I have five bouts lined up. But when you’re in maximum security, it’s tough getting away.
BERNIE GUINDON
Guindon was a favourite to qualify for Canada’s boxing team at the 1972 Summer Olympics, right up until he heard the jail doors close behind him for violating his parole. As the Canadian team prepped to compete in Munich, Germany, Guindon settled into Stony Mountain Institution in Manitoba, a forbidding fortress on a slight hill on the plains. The prison didn’t appear to have changed for the better since it housed Big Bear and other prisoners from the North-West Rebellion back in the 1880s. “You look outside and it’s just fields. When guys got out of there [escaped], and they did, they’d always get them in a couple of days. They didn’t know where to go.”

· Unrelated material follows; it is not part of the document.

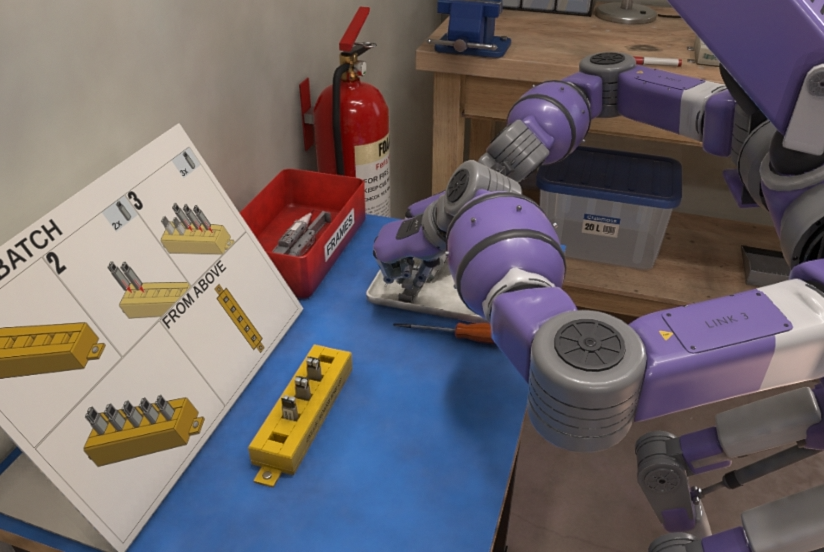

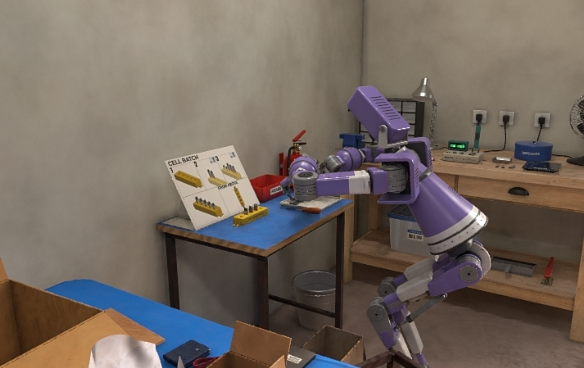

Guindon tried to keep himself busy and not get sucked down into the historically proportioned morass of negativity permeating the building’s stone walls. He felt awkward but appreciated the effort his mother made in venturing west on the train to visit him. “She came a long way. She didn’t speak English. She couldn’t read. That was hard. That was very hard for her to manage.” Guindon got a day pass, borrowed a buddy’s motorcycle and took his mother out for a spin that she would fondly remember for years. The ride was fun but there wasn’t too much they could say. “What are you going to say to your mother when you’re in jail, doing time? She’s trying to get you to go the straight and narrow because you’re a dirty biker.”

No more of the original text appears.